Il s’agit ici du premier film de son réalisateur, et quel réalisateur, Sidney Lumet (“Serpico”, “L’avocat du diable”, “Un après midi de chien”). Avec 50 ans de carrière Sidney Lumet a réalisé d’immenses films et "12 hommes en colère" est certainement celui qui a fait couler le plus d’encre chez la critique et chez les spectateurs (film le mieux noté du site senscritique). Sorti en 1957, “12 hommes en colère” a d’abord été écrit par Reginald Rose pour un téléfilm diffusé en 1954 puis adapté en pièce de théâtre un an plus tard, logique quand on voit que le film respecte les règles du théâtre classique, unité de temps, de lieu et d’action. Puis c'est Lumet qui sera choisi pour le réaliser pour le cinéma.

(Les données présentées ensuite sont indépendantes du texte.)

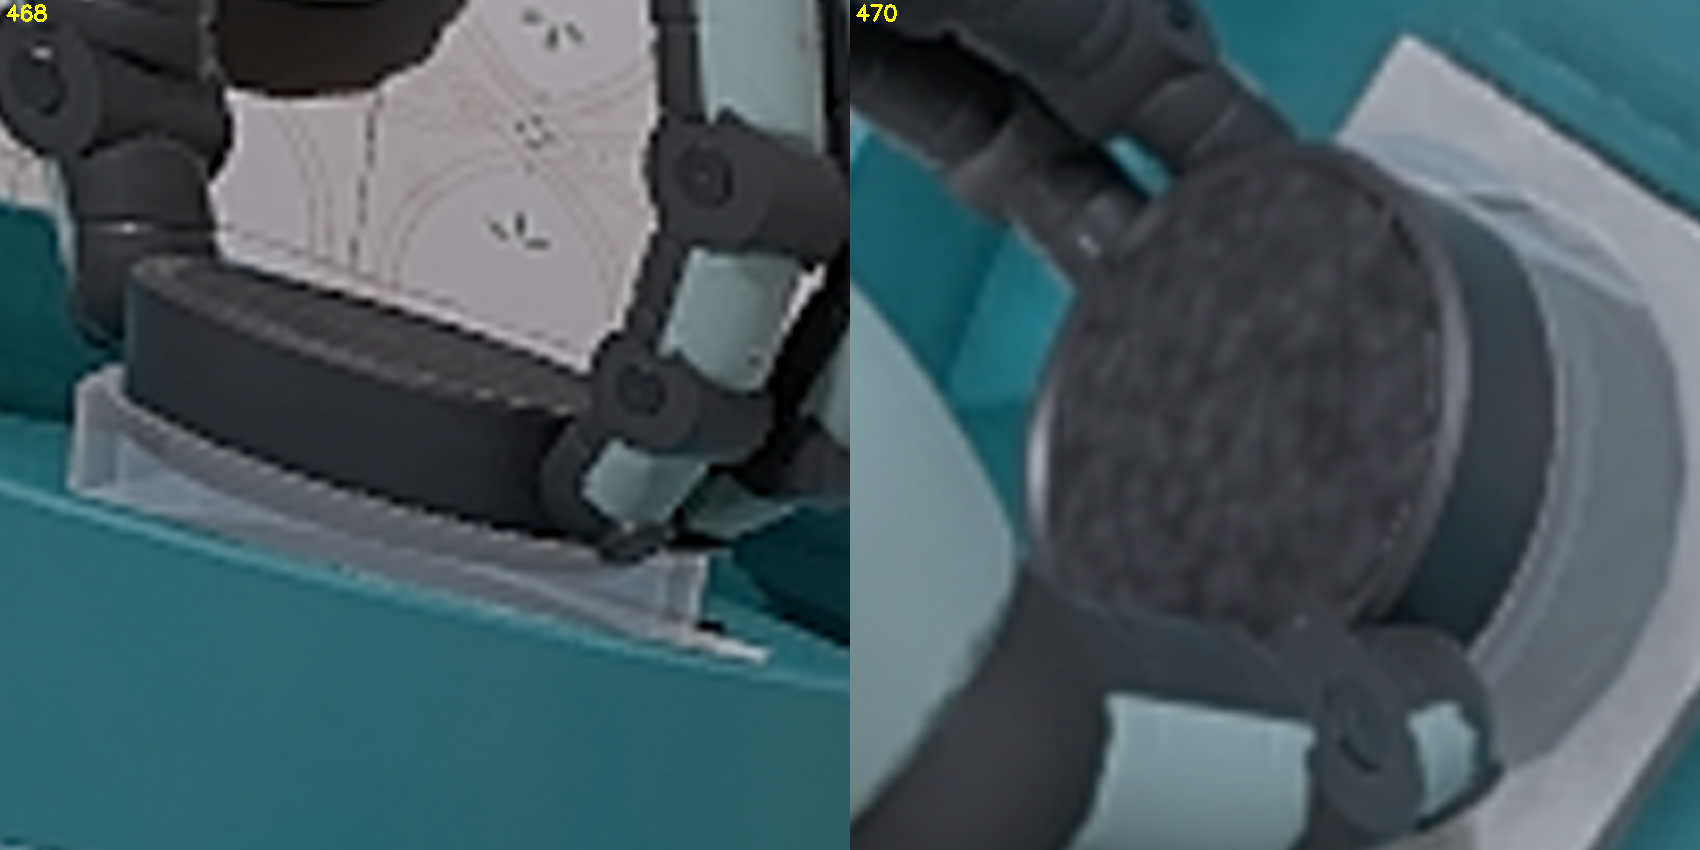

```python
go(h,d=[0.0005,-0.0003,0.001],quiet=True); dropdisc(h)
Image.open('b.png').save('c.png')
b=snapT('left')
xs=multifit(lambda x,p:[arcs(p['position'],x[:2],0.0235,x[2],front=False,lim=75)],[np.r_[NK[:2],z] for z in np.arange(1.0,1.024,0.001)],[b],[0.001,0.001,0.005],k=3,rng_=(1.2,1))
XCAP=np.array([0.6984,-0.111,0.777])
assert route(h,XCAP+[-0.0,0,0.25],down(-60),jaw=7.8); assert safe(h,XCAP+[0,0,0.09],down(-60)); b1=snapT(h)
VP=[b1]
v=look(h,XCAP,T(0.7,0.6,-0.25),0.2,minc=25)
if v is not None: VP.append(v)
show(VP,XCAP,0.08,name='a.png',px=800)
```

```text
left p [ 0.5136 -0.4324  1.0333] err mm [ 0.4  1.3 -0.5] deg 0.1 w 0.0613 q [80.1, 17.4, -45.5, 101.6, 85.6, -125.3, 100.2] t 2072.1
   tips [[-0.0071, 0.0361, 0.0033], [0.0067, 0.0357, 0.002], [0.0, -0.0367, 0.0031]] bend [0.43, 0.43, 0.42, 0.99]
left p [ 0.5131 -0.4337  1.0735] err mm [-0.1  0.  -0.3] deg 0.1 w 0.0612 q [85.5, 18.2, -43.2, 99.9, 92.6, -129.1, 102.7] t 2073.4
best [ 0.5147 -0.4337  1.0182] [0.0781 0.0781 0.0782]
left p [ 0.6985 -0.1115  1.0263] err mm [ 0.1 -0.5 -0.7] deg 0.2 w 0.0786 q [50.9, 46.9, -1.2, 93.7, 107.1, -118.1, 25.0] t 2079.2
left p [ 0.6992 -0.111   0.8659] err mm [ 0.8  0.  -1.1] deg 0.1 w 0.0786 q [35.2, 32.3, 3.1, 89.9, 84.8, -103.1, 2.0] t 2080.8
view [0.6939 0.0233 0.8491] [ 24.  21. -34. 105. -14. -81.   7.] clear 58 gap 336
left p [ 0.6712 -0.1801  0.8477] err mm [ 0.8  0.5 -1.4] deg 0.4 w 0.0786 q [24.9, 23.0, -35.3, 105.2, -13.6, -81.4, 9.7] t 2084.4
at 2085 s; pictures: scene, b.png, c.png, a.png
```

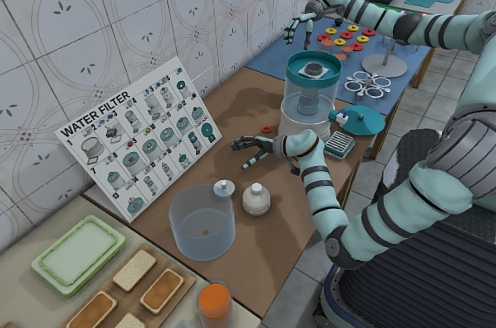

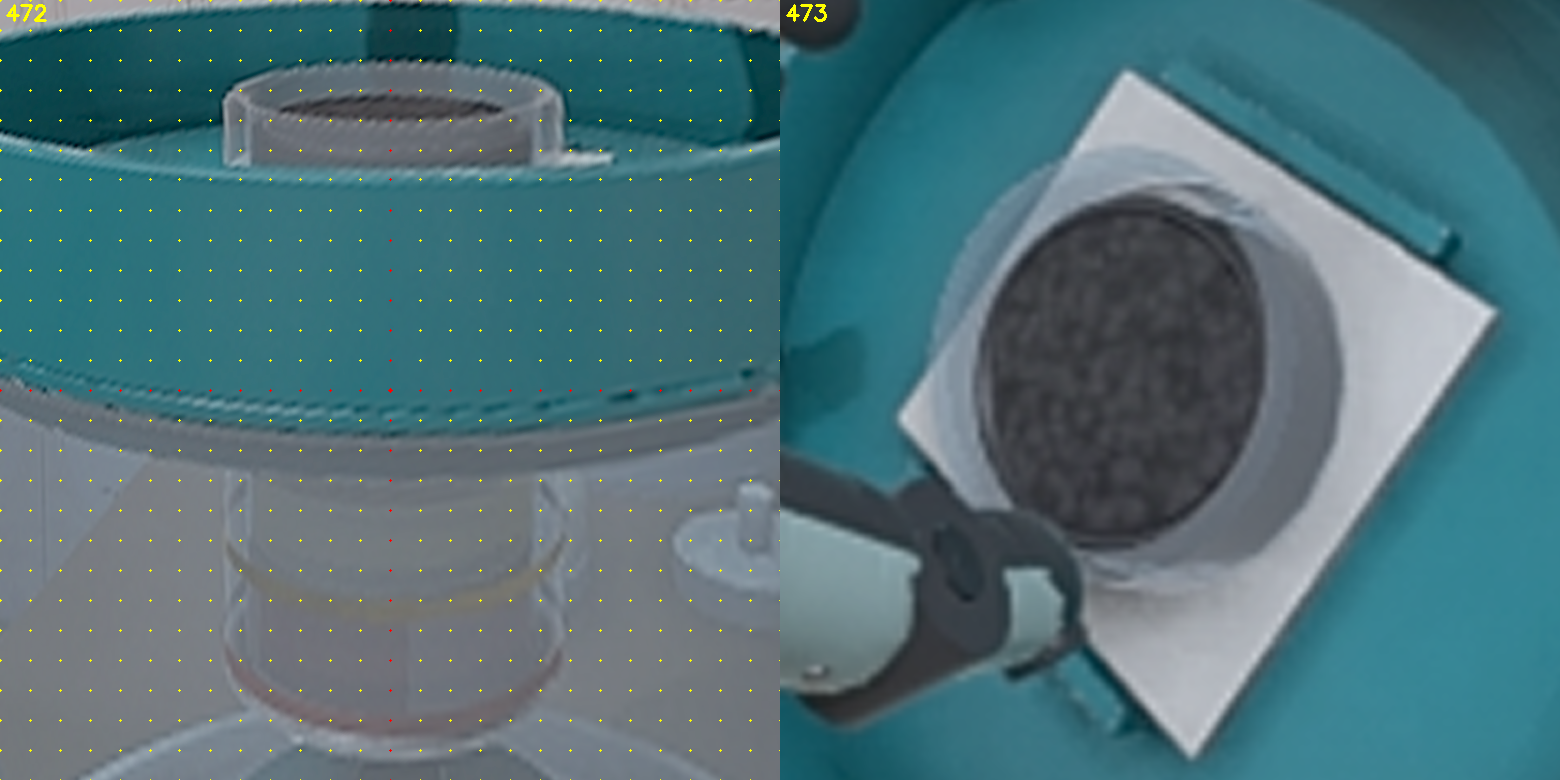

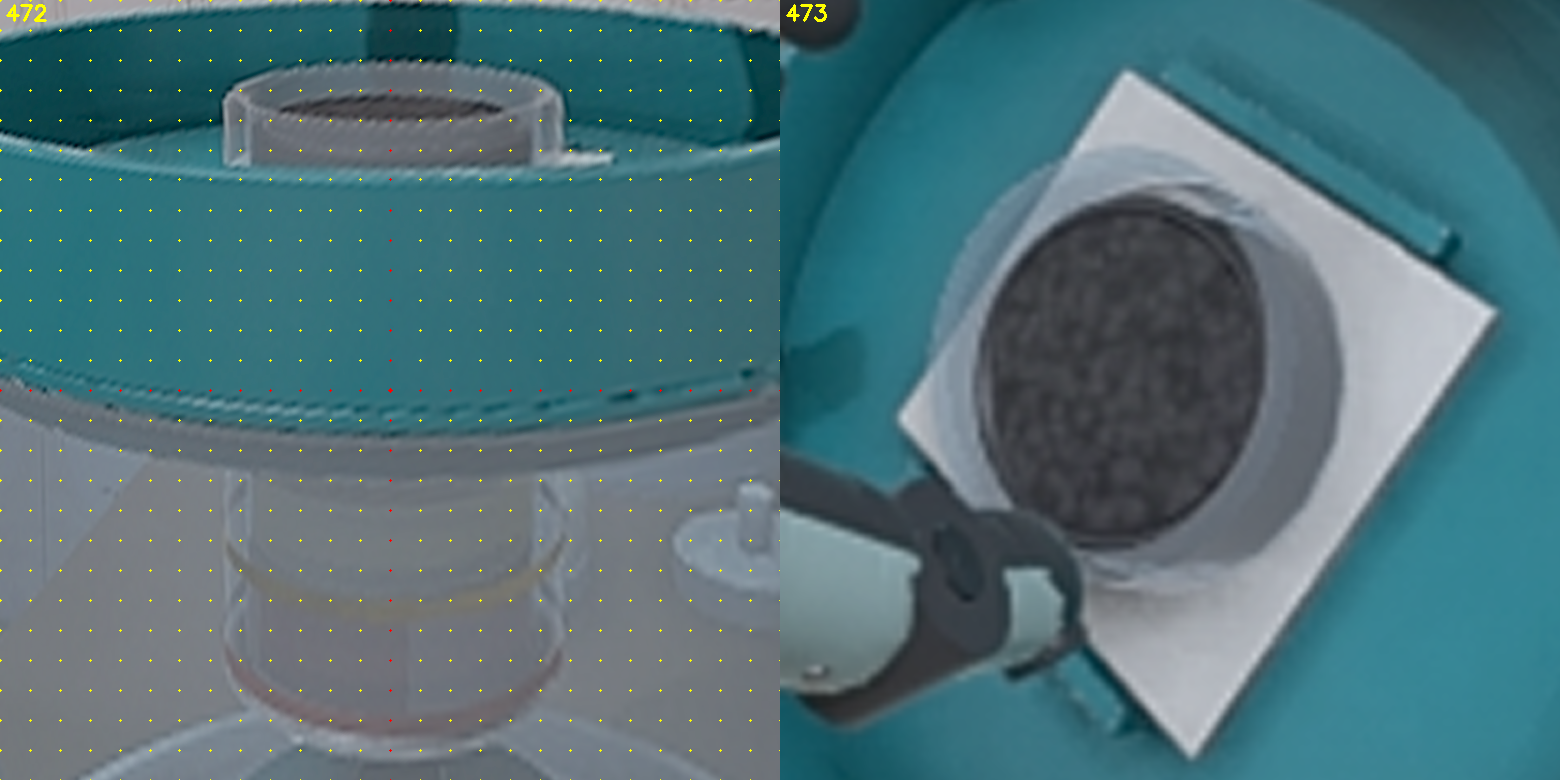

Et tout de suite le film prend une tournure particulière, en raison de répétitions exténuantes pendant plus de deux semaines, et pour respecter les coûts de production, Lumet doit tourner en un temps record et pour un minimum d'argent. "12 hommes en colère" sera donc tourner en 21 jours pour la modique somme de 340 000 dollars !

 

La caméra de Lumet va s’immiscer durant les 1h36 de film dans la salle de délibération de 12 jurés. L’affaire est simple et sera vite pliée, seulement voilà le verdict doit être donné à l’unanimité. 11 jurés jugent le jeune, accusé du meurtre de son père, coupable et un seul juré l’identifie comme non coupable, il devra entreprendre de les convaincre. Et qui de mieux pour jouer cet homme seul face au monde que Henry Fonda, le visage de l’amérique. En effet Henry Fonda c’est ce visage bon, c’est cet homme pur et droit, reflet de “la grande amérique”. On le connaît chez John Ford avec “Les raisins de la colère” (1940) ou encore chez Hitchcock avec “Le faux coupable” (1956). Et ce film va contribuer bien sûr à cette image qu’il va se forger tout au long de sa carrière. Il est assez ironique de remarquer comment son fils Peter Fonda s'évertura à détruire cette image de l’amérique puritaine créée par son père. Peter est en effet connu pour ses multiples addictions et pour son comportement “déviant”. De plus il joue dans des films qui reflètent cette image contestatrice, “Easy Rider” (1969) en tête de proue.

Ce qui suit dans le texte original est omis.